Our analysis identifies five human values, philosophies, and needs that motivate the architecture: human decision authority, safety, security, and privacy, reliable execution, capability amplification, and contextual adaptability.
We then trace them through thirteen design principles to implementation choices.
The core of the system is a simple while-loop that calls the model, runs tools, and repeats.
Most of the code, however, lives in the systems around this loop: a permission system with seven modes and an ML-based classifier, a five-layer compaction pipeline for context management, four extensibility mechanisms (MCP, plugins, skills, and hooks), a subagent delegation and orchestration mechanism, and append-oriented session storage.
Comparisons with OpenClaw and Hermes Agent show that the same design questions produce different answers across three deployment contexts.
Claude Code emphasizes per-action safety, OpenClaw emphasizes perimeter-level access, and Hermes renders per-action approvals across many surfaces.
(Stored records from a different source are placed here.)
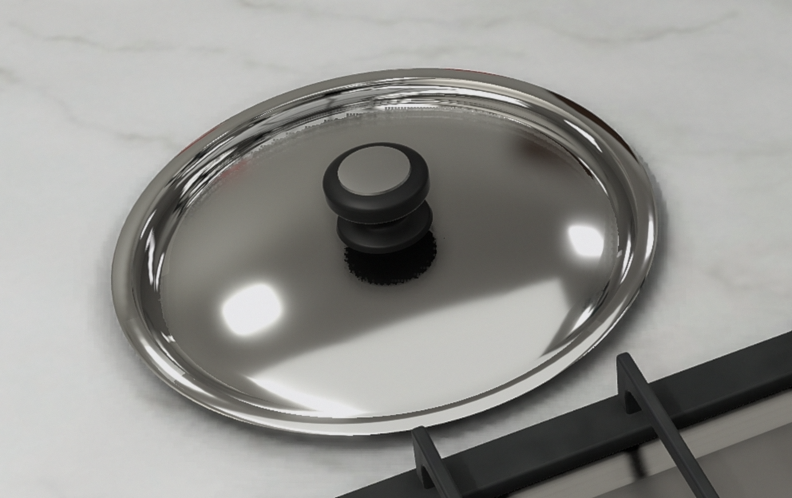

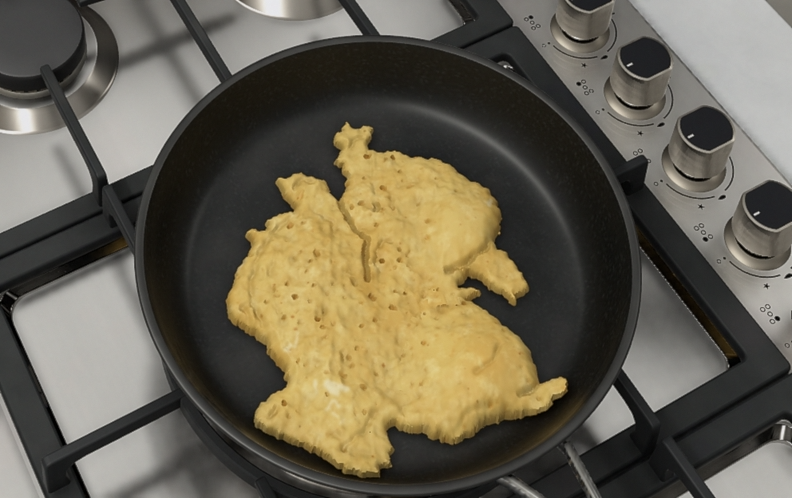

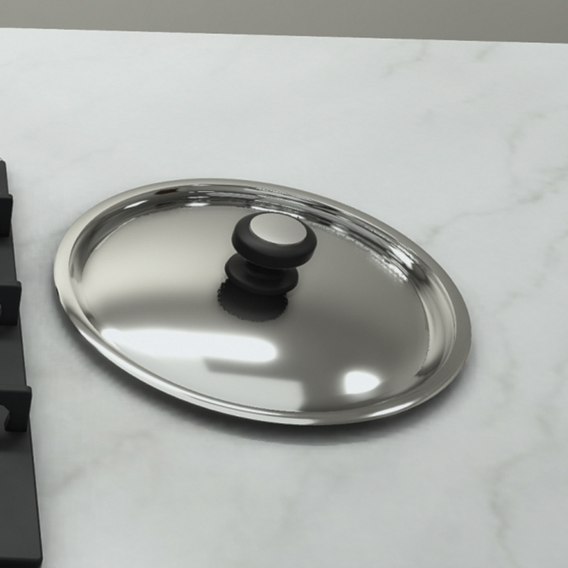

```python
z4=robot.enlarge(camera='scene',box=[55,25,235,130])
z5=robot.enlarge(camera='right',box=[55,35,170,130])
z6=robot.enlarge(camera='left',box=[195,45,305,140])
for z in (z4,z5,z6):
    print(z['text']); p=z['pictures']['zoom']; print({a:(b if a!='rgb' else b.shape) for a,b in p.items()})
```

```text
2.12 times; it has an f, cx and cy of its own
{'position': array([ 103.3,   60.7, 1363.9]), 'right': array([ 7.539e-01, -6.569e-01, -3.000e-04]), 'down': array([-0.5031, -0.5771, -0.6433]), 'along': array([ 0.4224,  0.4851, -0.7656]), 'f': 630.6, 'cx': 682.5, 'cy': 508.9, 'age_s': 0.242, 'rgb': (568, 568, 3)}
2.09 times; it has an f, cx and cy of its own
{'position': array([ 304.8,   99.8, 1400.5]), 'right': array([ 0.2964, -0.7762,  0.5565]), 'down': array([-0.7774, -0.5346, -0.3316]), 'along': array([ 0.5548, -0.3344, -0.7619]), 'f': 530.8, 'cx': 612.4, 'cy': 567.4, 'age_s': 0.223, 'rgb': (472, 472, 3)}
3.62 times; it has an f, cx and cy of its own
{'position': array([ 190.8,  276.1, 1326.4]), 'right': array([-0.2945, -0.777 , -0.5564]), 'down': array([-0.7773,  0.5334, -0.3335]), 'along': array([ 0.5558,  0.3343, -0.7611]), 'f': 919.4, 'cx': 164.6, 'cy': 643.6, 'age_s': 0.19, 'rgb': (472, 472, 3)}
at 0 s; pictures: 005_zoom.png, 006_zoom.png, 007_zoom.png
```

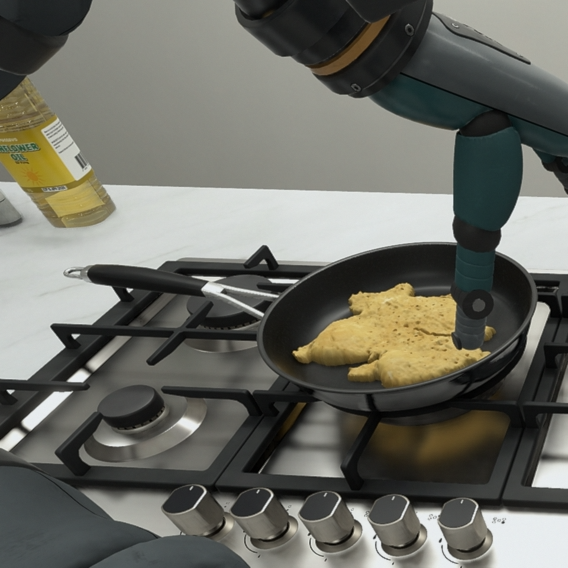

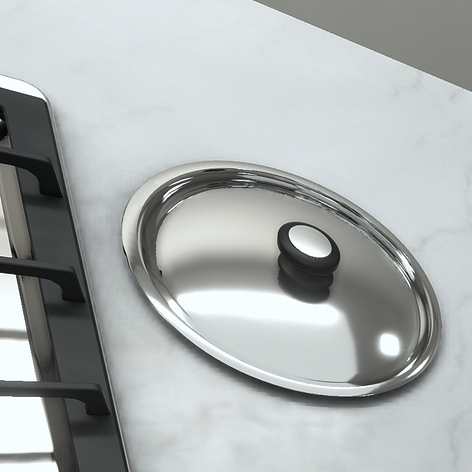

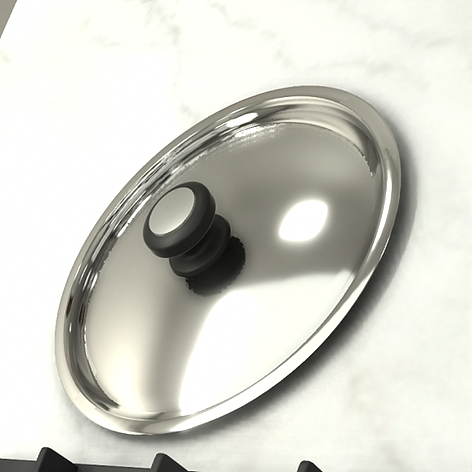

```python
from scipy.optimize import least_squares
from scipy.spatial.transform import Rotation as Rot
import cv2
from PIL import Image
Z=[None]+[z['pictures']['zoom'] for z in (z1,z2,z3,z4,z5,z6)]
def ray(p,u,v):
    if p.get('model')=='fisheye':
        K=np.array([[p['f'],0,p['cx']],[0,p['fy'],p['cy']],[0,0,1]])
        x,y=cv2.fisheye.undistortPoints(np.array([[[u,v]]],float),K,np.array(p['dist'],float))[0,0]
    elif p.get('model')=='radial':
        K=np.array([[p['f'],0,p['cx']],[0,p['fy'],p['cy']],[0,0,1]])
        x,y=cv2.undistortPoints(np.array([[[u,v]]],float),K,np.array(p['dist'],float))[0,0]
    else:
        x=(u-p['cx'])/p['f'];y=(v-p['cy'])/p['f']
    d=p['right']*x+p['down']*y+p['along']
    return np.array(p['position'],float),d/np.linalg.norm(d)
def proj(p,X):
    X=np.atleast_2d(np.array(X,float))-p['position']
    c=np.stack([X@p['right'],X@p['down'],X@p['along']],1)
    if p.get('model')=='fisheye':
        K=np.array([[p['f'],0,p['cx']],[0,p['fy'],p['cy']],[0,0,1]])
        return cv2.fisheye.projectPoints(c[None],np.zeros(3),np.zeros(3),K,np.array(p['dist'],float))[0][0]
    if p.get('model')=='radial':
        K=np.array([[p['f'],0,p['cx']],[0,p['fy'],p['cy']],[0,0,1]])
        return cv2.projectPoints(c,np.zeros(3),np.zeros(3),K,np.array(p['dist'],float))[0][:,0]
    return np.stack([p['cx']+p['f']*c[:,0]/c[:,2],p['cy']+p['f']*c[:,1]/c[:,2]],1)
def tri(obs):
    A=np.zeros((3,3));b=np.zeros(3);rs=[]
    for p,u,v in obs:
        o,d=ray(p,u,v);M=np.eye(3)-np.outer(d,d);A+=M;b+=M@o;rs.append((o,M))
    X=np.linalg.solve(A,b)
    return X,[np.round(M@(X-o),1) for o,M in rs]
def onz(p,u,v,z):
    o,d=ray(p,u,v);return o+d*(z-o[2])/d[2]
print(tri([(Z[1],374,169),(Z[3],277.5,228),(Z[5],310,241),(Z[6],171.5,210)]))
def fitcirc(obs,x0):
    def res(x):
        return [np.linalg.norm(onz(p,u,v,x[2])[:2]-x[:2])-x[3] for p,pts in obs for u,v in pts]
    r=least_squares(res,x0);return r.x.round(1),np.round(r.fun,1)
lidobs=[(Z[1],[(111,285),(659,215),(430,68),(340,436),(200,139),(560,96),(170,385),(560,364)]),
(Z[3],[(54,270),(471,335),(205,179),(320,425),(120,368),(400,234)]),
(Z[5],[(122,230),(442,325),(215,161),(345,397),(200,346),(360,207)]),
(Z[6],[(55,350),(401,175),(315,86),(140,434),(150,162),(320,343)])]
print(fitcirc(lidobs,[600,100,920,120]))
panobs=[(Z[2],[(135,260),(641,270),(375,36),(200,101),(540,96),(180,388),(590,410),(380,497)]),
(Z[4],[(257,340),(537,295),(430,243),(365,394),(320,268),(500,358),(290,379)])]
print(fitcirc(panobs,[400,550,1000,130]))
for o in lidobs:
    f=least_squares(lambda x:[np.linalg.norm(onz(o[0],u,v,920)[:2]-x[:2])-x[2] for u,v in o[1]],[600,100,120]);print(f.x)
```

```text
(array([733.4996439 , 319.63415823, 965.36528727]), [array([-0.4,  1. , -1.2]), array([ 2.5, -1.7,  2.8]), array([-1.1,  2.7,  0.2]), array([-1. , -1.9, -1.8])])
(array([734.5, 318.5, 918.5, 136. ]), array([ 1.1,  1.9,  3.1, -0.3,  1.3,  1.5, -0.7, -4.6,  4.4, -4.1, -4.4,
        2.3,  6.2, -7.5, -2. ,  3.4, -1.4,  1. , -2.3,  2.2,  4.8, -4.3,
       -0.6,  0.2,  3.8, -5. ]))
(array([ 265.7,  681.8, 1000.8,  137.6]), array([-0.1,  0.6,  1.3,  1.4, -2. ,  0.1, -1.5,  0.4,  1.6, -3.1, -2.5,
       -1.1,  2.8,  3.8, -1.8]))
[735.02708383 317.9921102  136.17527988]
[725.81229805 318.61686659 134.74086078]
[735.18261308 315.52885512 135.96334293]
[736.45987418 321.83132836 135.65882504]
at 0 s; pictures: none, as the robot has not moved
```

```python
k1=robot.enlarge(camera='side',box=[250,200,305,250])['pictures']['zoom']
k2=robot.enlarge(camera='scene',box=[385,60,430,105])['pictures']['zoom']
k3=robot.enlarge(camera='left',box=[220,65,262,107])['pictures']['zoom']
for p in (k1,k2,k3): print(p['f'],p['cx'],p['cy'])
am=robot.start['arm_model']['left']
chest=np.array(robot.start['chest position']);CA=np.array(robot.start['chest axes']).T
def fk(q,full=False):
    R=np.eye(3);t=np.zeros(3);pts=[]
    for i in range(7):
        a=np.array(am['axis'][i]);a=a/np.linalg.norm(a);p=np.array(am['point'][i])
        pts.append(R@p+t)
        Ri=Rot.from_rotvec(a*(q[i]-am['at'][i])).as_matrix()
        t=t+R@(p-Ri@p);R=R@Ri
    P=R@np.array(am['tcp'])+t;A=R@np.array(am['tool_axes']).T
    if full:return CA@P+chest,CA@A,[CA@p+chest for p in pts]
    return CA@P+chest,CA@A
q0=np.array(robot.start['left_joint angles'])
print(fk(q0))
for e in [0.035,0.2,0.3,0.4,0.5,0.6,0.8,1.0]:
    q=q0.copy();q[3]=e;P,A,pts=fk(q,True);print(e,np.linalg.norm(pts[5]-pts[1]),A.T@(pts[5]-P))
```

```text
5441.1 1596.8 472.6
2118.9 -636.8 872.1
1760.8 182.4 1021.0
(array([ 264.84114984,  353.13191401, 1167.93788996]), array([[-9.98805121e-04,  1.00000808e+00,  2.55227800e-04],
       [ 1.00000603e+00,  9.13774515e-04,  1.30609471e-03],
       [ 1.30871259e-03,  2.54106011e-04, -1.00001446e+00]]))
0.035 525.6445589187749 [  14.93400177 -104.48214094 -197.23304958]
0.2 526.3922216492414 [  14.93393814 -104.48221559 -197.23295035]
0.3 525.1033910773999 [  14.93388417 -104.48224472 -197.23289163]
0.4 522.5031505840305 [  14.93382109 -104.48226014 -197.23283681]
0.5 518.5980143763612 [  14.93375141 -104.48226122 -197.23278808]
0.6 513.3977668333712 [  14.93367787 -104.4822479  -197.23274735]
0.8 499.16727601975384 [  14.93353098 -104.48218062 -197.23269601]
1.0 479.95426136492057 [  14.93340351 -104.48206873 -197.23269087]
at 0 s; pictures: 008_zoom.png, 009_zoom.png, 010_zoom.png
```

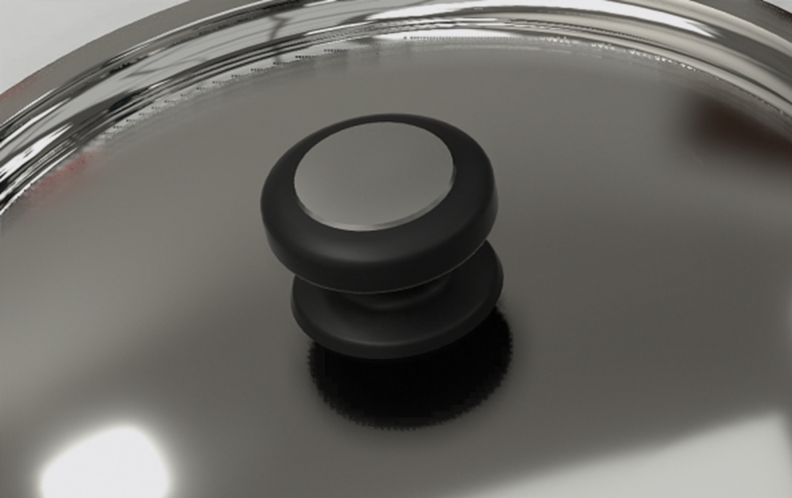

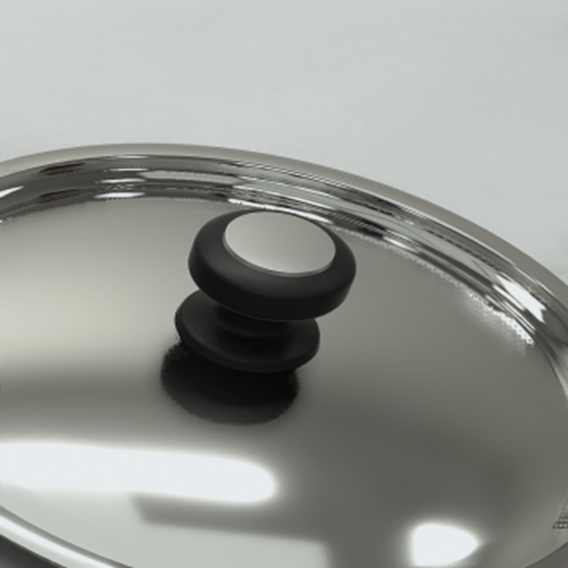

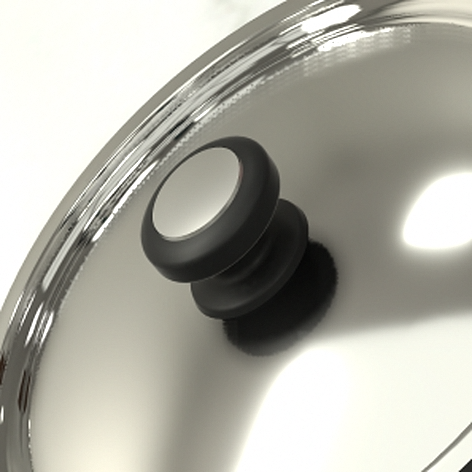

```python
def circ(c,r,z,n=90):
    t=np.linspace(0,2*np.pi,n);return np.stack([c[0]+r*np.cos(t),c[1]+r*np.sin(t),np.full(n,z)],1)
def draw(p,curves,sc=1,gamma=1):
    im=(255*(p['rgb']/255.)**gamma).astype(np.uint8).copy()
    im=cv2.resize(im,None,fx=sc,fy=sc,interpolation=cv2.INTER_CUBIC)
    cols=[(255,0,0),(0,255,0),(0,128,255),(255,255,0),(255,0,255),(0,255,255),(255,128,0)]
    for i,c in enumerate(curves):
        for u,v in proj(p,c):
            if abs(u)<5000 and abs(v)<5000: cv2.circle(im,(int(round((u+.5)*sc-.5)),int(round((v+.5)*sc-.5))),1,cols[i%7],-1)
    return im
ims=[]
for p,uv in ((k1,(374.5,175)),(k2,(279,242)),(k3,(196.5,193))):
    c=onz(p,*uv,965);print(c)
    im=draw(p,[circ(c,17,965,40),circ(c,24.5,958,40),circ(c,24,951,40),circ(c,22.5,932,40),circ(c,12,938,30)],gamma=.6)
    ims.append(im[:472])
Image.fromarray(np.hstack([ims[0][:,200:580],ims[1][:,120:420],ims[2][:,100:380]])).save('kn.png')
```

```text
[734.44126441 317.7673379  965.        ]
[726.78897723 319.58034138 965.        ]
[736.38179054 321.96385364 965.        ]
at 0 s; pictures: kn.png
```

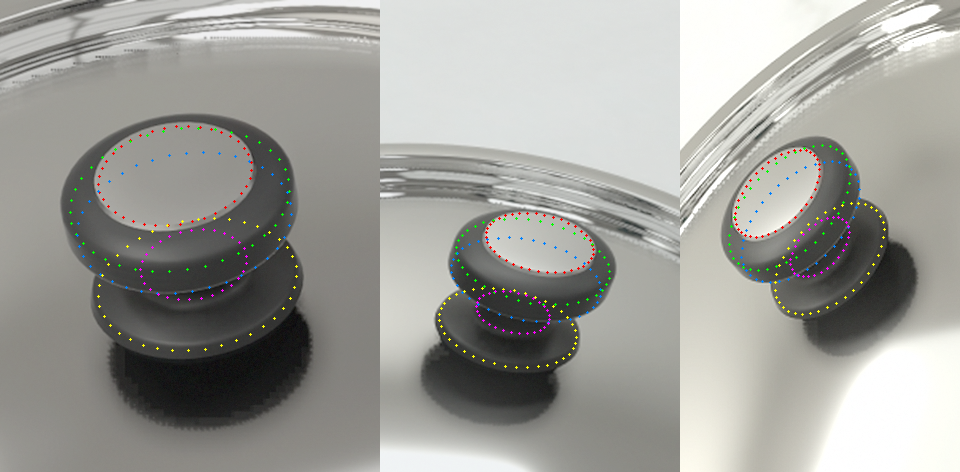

At the runtime layer, Claude Code uses a single CLI loop, OpenClaw embeds the runtime within a gateway control plane, and Hermes uses one process whose role is set by its entry point.
At the context and extension layer, Claude Code extends the context window, OpenClaw registers gateway-wide capabilities, and Hermes provides pluggable memory and model backends.
We finally identify six open design directions for future agent systems, grounded in recent empirical, architectural, and policy literature.